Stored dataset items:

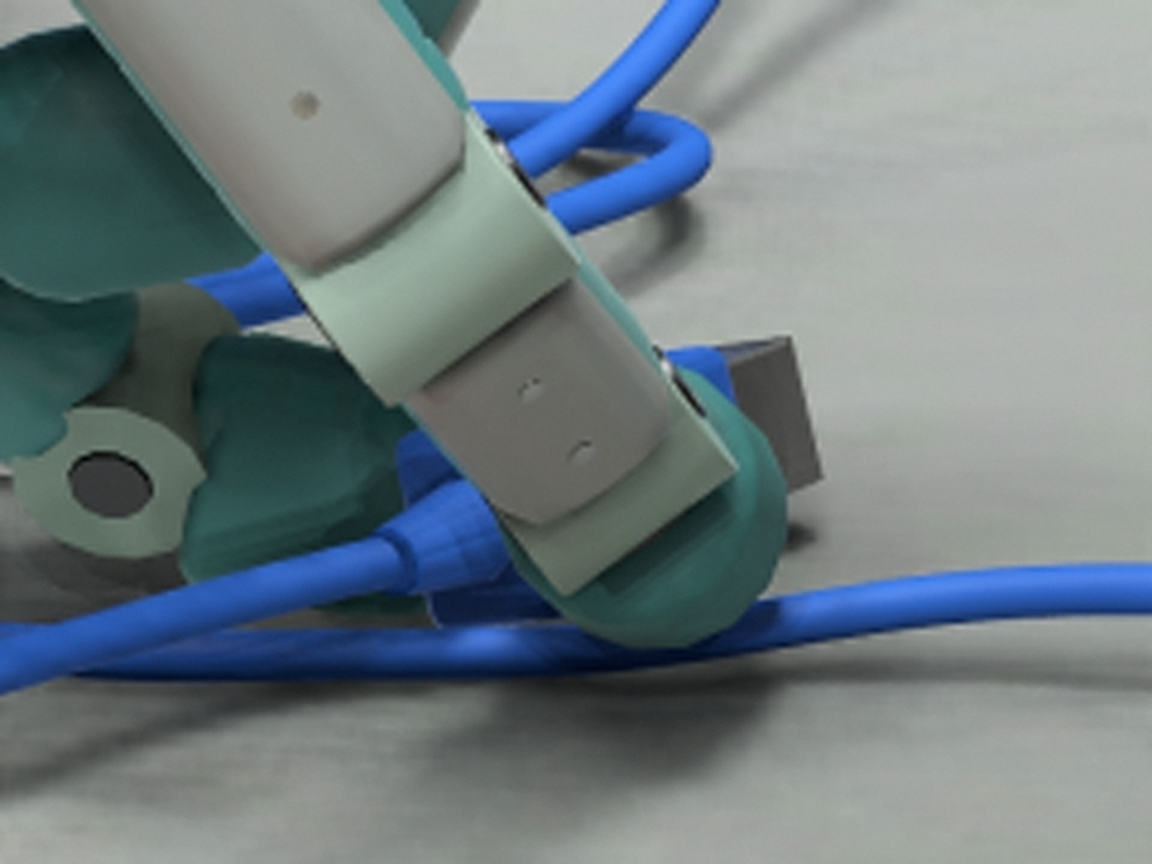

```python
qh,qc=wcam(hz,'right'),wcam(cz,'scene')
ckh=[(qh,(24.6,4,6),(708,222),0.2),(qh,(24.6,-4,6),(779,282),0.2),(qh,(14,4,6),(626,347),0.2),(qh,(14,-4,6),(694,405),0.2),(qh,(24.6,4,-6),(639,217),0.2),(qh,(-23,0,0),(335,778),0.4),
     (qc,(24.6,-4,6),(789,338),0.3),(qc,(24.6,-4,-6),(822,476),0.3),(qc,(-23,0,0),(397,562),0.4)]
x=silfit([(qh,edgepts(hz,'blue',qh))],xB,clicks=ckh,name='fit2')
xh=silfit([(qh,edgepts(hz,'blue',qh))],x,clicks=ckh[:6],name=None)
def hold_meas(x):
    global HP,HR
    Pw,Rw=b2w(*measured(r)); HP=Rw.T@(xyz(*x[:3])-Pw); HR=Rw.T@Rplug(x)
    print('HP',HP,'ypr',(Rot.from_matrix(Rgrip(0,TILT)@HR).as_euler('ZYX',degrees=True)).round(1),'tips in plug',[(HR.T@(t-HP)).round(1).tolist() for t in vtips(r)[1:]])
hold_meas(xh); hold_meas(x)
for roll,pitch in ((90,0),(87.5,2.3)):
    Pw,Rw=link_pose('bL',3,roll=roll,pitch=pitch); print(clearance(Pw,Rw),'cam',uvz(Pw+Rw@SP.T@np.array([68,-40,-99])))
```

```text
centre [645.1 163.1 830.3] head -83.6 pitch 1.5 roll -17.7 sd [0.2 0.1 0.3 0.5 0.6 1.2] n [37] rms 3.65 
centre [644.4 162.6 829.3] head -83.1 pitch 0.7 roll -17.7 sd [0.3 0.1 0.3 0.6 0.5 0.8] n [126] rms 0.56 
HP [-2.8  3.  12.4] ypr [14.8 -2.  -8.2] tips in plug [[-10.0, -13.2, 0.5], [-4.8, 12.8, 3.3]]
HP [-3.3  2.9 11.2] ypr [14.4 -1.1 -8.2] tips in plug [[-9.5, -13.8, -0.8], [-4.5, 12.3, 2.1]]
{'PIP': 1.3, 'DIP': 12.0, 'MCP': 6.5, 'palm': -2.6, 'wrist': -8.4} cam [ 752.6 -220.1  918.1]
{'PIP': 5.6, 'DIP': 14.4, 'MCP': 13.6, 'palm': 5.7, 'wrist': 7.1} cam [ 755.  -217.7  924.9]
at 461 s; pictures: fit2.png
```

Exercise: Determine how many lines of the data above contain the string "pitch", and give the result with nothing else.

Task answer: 4